Selon la tradition, la mort annonce sa venue par de nombreux signes funestes: cris d'oiseaux, hurlements, craquements insolites dans la maison, rêves prémonitoires, vision de procession ou d'enterrement, présence des morts au milieu des vivants. Cette dernière vision funeste d'un cortège de revenants qui parcourt les villages en portant le cercueil d'une personne dont elle annonce la mort en faisant la répétition de ses funérailles, c'est celle de la mumma ou de la squadra d'arozza.

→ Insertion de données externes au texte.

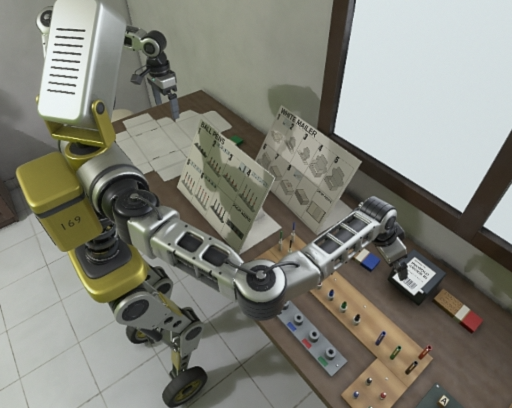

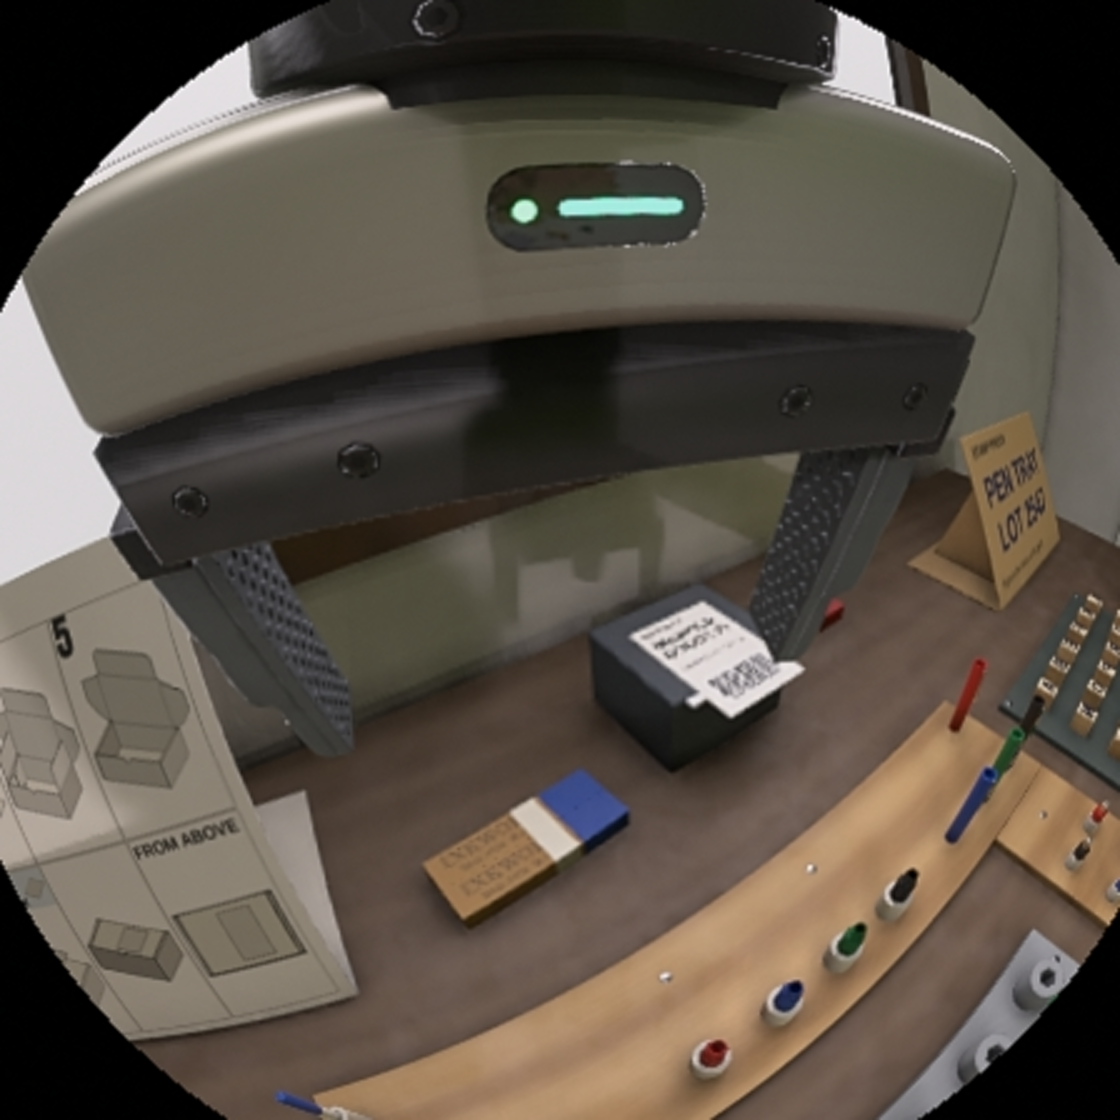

On dit qu'une fois l'an, au solstice d'hiver, la squadra d'Arozza se manifeste plus que d'habitude car elle transporte les dépouilles de tous ceux qui vont mourir dans l'année.

Dans une sorte de nébuleuse, ces fantômes blancs dont on ne peut voir le visage car ils ont la tête recouverte d'un capuchon, avancent lentement vers l'église en tenant dans la main un cierge allumé.

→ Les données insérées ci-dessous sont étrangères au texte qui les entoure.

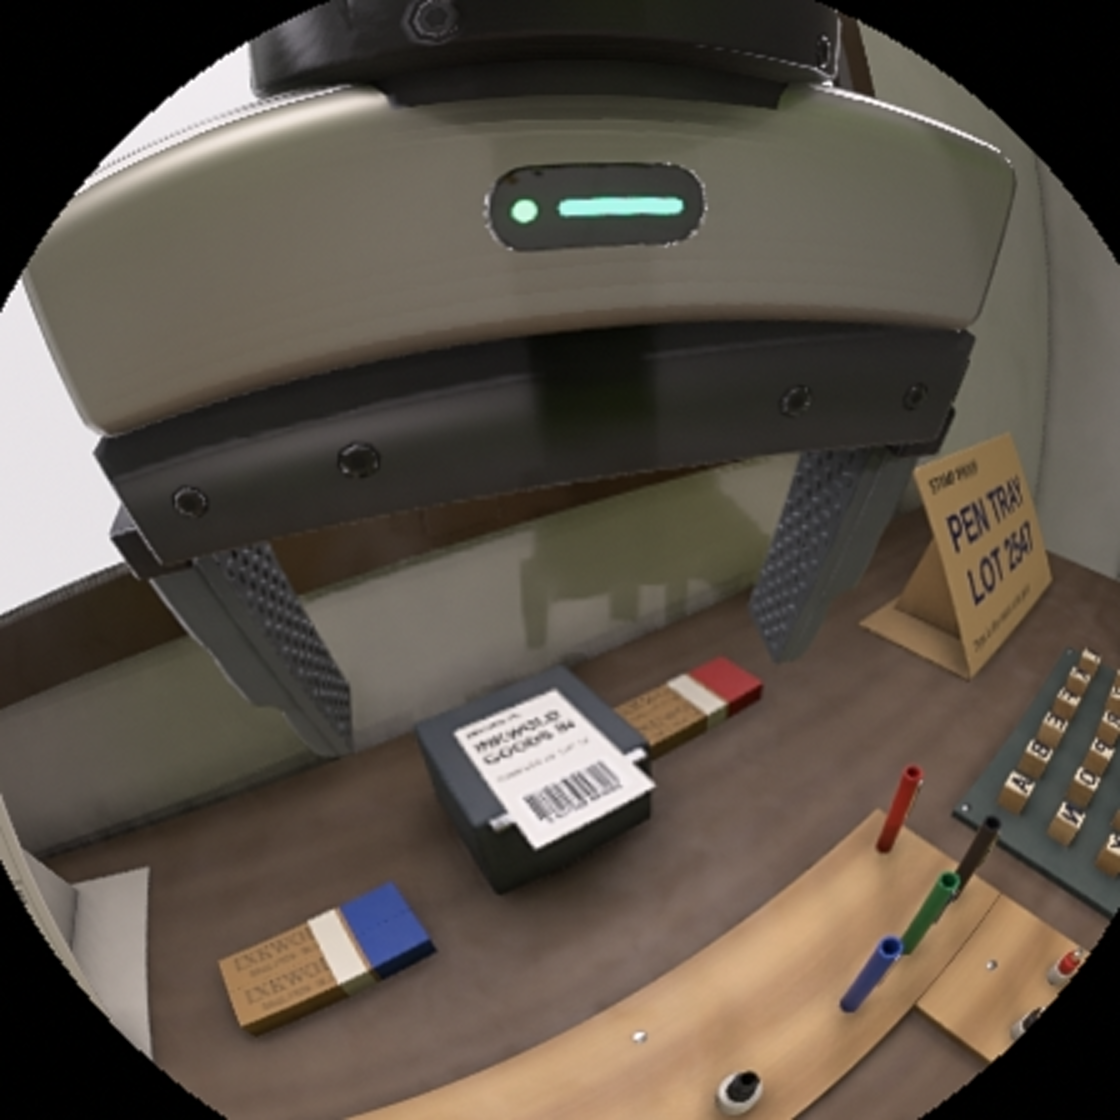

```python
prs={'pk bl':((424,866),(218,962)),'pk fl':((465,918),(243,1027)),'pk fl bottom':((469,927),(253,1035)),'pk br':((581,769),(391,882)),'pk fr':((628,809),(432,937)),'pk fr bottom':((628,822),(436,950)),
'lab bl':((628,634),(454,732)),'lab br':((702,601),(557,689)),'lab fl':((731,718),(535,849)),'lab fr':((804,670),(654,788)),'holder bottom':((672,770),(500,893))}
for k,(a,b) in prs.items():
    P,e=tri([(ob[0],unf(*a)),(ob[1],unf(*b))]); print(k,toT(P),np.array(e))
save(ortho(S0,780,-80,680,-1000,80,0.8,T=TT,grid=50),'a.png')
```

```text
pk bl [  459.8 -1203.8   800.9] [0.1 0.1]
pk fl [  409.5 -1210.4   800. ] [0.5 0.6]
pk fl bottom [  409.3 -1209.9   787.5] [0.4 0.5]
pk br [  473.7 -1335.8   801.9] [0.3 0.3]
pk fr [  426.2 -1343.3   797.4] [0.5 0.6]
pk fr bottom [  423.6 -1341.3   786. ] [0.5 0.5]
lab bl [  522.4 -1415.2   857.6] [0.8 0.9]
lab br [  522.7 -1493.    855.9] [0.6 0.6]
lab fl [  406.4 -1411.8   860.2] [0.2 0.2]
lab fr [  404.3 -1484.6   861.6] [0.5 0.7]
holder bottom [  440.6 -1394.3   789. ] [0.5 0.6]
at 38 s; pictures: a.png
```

Groupé autour du cercueil, ils récitent une prière dont vous ne comprenez pas les paroles car c'est un murmure lugubre et effrayant que vous entendez. Si par malheur, il vous arrive de croiser ce cortège, adossez-vous à un mur et mettez dans votre bouche un couteau, la lame pointée vers la squadra, pour ne pas perdre l'usage de la parole.

Malgré l'effroi que ce spectacle vous cause, ne cédez pas à la frayeur, ne vous évanouissez pas car un fantôme pourrait se détacher du rang et en profiter pour glisser un cierge dans votre main ou dans votre poche et à votre réveil vous serez devenu un stregu, un mazzeru (sorcier). Il vous faudra beaucoup de courage pour vous débarrasser de ce sortilège car vous devrez de nouveau affronter la Squadra d'Arozza et à son passage vous devrez remettre le cierge au seul fantôme qui n'en a pas; mais prenez garde, si vous vous laissez envelopper par la procession, vous serez perdu à jamais.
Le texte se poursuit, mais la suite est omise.